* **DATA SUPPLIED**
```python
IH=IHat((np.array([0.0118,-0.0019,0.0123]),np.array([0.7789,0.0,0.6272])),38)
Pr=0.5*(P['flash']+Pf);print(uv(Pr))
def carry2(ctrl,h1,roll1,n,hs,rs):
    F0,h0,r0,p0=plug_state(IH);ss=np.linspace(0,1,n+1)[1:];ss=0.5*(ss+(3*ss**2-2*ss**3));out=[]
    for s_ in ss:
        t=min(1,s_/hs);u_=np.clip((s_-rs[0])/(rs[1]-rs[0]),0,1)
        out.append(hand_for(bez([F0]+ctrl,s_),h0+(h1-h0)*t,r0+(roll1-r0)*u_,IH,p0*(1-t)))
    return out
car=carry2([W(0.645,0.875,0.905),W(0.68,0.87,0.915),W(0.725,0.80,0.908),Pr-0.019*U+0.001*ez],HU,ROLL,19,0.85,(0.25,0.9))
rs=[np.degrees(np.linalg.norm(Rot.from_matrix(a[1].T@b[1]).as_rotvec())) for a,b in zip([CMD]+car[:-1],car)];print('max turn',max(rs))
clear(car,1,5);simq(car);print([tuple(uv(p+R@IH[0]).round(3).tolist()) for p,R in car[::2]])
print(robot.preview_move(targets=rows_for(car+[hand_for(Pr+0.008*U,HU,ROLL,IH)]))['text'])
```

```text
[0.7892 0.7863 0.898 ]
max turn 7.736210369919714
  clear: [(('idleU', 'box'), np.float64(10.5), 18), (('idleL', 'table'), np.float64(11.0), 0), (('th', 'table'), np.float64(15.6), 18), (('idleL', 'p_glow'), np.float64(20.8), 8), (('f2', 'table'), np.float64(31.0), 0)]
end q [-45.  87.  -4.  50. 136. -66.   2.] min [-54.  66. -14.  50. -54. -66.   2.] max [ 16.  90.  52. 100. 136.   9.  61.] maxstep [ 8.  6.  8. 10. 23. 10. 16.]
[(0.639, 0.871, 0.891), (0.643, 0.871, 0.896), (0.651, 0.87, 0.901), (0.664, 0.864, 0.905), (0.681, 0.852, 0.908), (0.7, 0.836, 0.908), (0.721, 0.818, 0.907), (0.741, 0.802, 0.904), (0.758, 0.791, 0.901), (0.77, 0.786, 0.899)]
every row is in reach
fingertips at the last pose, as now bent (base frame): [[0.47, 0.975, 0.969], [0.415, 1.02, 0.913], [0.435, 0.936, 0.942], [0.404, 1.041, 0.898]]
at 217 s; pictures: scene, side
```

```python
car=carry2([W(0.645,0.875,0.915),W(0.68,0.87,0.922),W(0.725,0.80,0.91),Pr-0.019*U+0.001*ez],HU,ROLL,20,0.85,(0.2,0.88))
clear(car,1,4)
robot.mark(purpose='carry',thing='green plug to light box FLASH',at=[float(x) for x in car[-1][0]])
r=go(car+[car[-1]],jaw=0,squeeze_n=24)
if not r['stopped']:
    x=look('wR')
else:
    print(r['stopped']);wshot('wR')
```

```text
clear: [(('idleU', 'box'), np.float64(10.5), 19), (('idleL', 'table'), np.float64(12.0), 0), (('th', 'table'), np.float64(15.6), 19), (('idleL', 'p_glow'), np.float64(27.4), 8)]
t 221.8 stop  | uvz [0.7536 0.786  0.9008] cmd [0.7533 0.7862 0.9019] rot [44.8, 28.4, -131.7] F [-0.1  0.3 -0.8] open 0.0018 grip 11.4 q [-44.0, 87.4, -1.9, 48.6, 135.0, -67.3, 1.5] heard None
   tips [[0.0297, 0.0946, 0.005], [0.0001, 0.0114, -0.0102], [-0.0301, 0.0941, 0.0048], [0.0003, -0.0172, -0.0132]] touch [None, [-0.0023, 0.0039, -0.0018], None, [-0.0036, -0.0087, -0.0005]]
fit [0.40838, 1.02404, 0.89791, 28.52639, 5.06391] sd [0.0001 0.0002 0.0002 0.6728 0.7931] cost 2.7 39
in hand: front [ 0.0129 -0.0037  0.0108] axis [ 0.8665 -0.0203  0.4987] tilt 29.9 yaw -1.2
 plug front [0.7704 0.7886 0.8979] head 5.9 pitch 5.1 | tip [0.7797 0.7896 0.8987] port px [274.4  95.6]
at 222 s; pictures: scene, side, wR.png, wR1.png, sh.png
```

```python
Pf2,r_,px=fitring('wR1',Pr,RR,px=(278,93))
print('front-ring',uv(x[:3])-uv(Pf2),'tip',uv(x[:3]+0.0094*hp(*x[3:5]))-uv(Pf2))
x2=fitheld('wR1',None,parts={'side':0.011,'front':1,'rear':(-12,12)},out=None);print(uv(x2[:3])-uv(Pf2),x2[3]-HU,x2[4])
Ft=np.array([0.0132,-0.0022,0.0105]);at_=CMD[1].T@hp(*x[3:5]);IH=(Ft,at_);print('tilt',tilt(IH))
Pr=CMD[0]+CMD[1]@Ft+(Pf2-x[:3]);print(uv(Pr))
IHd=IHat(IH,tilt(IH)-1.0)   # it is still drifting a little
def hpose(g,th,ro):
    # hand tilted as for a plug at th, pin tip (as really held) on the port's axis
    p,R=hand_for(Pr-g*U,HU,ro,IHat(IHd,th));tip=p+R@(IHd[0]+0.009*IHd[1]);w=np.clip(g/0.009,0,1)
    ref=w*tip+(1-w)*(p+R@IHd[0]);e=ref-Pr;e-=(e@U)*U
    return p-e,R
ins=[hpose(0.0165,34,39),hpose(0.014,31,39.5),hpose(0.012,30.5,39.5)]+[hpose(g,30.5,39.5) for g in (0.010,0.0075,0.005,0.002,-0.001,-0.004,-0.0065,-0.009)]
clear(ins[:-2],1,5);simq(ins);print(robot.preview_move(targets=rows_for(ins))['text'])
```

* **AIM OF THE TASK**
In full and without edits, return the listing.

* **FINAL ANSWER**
```python
IH=IHat((np.array([0.0118,-0.0019,0.0123]),np.array([0.7789,0.0,0.6272])),38)
Pr=0.5*(P['flash']+Pf);print(uv(Pr))
def carry2(ctrl,h1,roll1,n,hs,rs):
    F0,h0,r0,p0=plug_state(IH);ss=np.linspace(0,1,n+1)[1:];ss=0.5*(ss+(3*ss**2-2*ss**3));out=[]
    for s_ in ss:
        t=min(1,s_/hs);u_=np.clip((s_-rs[0])/(rs[1]-rs[0]),0,1)
        out.append(hand_for(bez([F0]+ctrl,s_),h0+(h1-h0)*t,r0+(roll1-r0)*u_,IH,p0*(1-t)))
    return out
car=carry2([W(0.645,0.875,0.905),W(0.68,0.87,0.915),W(0.725,0.80,0.908),Pr-0.019*U+0.001*ez],HU,ROLL,19,0.85,(0.25,0.9))
rs=[np.degrees(np.linalg.norm(Rot.from_matrix(a[1].T@b[1]).as_rotvec())) for a,b in zip([CMD]+car[:-1],car)];print('max turn',max(rs))
clear(car,1,5);simq(car);print([tuple(uv(p+R@IH[0]).round(3).tolist()) for p,R in car[::2]])
print(robot.preview_move(targets=rows_for(car+[hand_for(Pr+0.008*U,HU,ROLL,IH)]))['text'])
```

```text
[0.7892 0.7863 0.898 ]
max turn 7.736210369919714
  clear: [(('idleU', 'box'), np.float64(10.5), 18), (('idleL', 'table'), np.float64(11.0), 0), (('th', 'table'), np.float64(15.6), 18), (('idleL', 'p_glow'), np.float64(20.8), 8), (('f2', 'table'), np.float64(31.0), 0)]
end q [-45.  87.  -4.  50. 136. -66.   2.] min [-54.  66. -14.  50. -54. -66.   2.] max [ 16.  90.  52. 100. 136.   9.  61.] maxstep [ 8.  6.  8. 10. 23. 10. 16.]
[(0.639, 0.871, 0.891), (0.643, 0.871, 0.896), (0.651, 0.87, 0.901), (0.664, 0.864, 0.905), (0.681, 0.852, 0.908), (0.7, 0.836, 0.908), (0.721, 0.818, 0.907), (0.741, 0.802, 0.904), (0.758, 0.791, 0.901), (0.77, 0.786, 0.899)]
every row is in reach
fingertips at the last pose, as now bent (base frame): [[0.47, 0.975, 0.969], [0.415, 1.02, 0.913], [0.435, 0.936, 0.942], [0.404, 1.041, 0.898]]
at 217 s; pictures: scene, side
```

```python
car=carry2([W(0.645,0.875,0.915),W(0.68,0.87,0.922),W(0.725,0.80,0.91),Pr-0.019*U+0.001*ez],HU,ROLL,20,0.85,(0.2,0.88))
clear(car,1,4)
robot.mark(purpose='carry',thing='green plug to light box FLASH',at=[float(x) for x in car[-1][0]])
r=go(car+[car[-1]],jaw=0,squeeze_n=24)
if not r['stopped']:
    x=look('wR')
else:
    print(r['stopped']);wshot('wR')
```

```text
clear: [(('idleU', 'box'), np.float64(10.5), 19), (('idleL', 'table'), np.float64(12.0), 0), (('th', 'table'), np.float64(15.6), 19), (('idleL', 'p_glow'), np.float64(27.4), 8)]
t 221.8 stop  | uvz [0.7536 0.786  0.9008] cmd [0.7533 0.7862 0.9019] rot [44.8, 28.4, -131.7] F [-0.1  0.3 -0.8] open 0.0018 grip 11.4 q [-44.0, 87.4, -1.9, 48.6, 135.0, -67.3, 1.5] heard None
   tips [[0.0297, 0.0946, 0.005], [0.0001, 0.0114, -0.0102], [-0.0301, 0.0941, 0.0048], [0.0003, -0.0172, -0.0132]] touch [None, [-0.0023, 0.0039, -0.0018], None, [-0.0036, -0.0087, -0.0005]]
fit [0.40838, 1.02404, 0.89791, 28.52639, 5.06391] sd [0.0001 0.0002 0.0002 0.6728 0.7931] cost 2.7 39
in hand: front [ 0.0129 -0.0037  0.0108] axis [ 0.8665 -0.0203  0.4987] tilt 29.9 yaw -1.2
 plug front [0.7704 0.7886 0.8979] head 5.9 pitch 5.1 | tip [0.7797 0.7896 0.8987] port px [274.4  95.6]
at 222 s; pictures: scene, side, wR.png, wR1.png, sh.png
```

```python
Pf2,r_,px=fitring('wR1',Pr,RR,px=(278,93))
print('front-ring',uv(x[:3])-uv(Pf2),'tip',uv(x[:3]+0.0094*hp(*x[3:5]))-uv(Pf2))
x2=fitheld('wR1',None,parts={'side':0.011,'front':1,'rear':(-12,12)},out=None);print(uv(x2[:3])-uv(Pf2),x2[3]-HU,x2[4])
Ft=np.array([0.0132,-0.0022,0.0105]);at_=CMD[1].T@hp(*x[3:5]);IH=(Ft,at_);print('tilt',tilt(IH))
Pr=CMD[0]+CMD[1]@Ft+(Pf2-x[:3]);print(uv(Pr))
IHd=IHat(IH,tilt(IH)-1.0)   # it is still drifting a little
def hpose(g,th,ro):
    # hand tilted as for a plug at th, pin tip (as really held) on the port's axis
    p,R=hand_for(Pr-g*U,HU,ro,IHat(IHd,th));tip=p+R@(IHd[0]+0.009*IHd[1]);w=np.clip(g/0.009,0,1)
    ref=w*tip+(1-w)*(p+R@IHd[0]);e=ref-Pr;e-=(e@U)*U
    return p-e,R
ins=[hpose(0.0165,34,39),hpose(0.014,31,39.5),hpose(0.012,30.5,39.5)]+[hpose(g,30.5,39.5) for g in (0.010,0.0075,0.005,0.002,-0.001,-0.004,-0.0065,-0.009)]
clear(ins[:-2],1,5);simq(ins);print(robot.preview_move(targets=rows_for(ins))['text'])
```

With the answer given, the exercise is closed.